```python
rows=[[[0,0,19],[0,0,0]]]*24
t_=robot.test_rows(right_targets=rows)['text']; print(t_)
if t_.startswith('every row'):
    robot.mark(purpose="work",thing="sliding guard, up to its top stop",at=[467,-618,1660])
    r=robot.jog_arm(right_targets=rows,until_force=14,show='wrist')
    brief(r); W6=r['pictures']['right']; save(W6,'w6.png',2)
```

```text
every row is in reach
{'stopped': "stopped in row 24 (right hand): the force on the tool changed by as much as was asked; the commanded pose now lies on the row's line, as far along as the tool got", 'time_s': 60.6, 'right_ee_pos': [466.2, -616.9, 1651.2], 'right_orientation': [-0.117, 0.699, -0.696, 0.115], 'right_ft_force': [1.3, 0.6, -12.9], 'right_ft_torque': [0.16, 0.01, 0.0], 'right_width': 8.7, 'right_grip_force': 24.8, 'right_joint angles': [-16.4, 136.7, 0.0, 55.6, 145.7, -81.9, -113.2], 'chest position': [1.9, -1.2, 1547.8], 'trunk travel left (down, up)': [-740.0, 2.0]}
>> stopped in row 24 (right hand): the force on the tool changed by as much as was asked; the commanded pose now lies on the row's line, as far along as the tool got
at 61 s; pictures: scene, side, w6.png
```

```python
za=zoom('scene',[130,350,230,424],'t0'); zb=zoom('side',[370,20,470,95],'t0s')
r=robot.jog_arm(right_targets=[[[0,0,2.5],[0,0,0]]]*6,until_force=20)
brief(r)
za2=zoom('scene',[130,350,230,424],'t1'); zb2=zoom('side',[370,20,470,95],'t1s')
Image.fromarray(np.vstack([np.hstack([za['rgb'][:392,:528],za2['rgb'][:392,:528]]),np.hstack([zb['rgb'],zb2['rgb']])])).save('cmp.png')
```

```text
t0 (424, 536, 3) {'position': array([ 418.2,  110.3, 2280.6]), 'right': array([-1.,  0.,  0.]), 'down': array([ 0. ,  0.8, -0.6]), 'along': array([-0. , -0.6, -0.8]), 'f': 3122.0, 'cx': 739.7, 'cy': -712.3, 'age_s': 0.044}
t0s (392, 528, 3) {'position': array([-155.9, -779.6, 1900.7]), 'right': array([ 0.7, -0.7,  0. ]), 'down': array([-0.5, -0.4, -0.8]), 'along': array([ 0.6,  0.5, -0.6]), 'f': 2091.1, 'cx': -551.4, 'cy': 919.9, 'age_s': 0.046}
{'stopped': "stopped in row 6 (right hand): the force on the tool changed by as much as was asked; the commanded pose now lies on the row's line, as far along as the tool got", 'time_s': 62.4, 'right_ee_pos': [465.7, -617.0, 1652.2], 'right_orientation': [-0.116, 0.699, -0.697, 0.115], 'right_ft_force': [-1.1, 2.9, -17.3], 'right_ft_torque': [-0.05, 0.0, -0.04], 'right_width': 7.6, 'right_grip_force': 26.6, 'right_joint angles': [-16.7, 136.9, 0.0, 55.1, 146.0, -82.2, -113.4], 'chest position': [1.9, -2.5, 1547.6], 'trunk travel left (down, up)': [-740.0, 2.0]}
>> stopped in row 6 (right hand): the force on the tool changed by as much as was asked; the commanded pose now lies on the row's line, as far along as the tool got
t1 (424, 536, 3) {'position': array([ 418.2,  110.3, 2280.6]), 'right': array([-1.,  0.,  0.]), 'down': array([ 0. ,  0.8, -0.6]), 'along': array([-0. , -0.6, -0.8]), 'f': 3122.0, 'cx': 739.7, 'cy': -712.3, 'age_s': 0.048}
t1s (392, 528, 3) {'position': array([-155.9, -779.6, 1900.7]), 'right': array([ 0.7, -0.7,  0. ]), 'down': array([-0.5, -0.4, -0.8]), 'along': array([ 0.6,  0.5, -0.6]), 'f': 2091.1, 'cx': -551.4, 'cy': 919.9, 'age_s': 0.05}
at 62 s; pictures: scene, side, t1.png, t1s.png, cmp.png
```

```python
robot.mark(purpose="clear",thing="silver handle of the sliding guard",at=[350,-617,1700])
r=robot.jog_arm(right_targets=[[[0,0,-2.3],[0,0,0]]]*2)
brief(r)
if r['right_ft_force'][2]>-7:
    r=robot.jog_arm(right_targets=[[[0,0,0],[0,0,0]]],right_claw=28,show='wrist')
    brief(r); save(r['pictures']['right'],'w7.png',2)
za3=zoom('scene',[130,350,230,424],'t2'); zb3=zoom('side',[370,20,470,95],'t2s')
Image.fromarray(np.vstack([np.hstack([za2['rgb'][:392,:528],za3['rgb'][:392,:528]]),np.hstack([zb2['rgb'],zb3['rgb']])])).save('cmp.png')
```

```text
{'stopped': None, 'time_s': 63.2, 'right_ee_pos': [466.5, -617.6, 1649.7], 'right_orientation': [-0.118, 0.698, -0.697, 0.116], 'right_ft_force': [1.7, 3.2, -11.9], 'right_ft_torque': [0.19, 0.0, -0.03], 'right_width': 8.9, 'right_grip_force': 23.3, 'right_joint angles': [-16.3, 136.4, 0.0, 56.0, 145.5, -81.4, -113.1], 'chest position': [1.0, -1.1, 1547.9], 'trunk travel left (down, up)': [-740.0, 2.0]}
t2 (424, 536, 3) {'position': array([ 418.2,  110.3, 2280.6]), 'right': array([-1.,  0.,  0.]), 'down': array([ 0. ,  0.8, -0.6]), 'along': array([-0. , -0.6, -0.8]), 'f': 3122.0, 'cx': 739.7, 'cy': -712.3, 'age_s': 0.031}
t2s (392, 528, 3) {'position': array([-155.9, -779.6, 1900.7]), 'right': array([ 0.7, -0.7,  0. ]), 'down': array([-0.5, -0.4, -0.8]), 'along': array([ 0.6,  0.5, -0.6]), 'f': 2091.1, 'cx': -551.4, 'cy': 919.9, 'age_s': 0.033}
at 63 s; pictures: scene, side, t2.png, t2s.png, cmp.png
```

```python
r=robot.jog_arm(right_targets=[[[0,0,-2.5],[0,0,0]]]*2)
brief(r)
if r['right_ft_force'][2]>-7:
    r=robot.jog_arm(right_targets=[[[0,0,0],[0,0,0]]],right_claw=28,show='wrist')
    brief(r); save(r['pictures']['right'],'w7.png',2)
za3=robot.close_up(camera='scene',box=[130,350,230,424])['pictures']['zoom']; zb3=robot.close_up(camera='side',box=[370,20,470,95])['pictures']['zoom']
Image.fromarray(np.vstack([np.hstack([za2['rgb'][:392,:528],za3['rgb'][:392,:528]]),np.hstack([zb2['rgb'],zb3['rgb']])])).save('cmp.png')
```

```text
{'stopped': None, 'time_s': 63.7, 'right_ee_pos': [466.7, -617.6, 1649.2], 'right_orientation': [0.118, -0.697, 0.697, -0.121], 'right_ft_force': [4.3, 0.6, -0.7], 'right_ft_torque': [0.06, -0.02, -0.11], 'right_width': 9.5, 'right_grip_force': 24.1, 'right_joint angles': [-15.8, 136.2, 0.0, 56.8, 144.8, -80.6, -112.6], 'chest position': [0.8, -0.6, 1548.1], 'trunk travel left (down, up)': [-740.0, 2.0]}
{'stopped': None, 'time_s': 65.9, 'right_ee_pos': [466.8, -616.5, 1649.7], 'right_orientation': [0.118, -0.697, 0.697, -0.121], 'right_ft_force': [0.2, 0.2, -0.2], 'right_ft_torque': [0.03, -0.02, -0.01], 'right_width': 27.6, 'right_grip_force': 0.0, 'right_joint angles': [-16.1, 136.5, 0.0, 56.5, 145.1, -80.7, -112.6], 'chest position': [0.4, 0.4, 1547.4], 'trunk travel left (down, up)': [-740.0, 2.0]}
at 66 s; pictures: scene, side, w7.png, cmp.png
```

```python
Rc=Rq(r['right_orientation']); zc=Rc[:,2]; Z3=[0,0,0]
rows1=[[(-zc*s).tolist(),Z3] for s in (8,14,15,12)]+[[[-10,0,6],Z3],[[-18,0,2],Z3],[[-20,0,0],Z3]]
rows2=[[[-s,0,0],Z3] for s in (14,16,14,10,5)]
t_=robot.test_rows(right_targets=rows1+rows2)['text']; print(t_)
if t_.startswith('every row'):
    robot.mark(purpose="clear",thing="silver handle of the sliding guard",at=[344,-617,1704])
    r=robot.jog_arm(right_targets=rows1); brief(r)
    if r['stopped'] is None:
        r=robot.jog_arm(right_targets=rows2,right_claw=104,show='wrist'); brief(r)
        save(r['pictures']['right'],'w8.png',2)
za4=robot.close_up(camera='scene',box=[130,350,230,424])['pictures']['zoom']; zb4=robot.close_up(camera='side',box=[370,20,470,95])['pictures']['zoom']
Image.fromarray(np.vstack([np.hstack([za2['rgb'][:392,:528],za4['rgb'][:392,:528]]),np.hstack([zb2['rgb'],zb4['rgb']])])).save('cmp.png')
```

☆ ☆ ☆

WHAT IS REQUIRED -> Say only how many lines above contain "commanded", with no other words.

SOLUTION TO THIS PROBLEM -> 4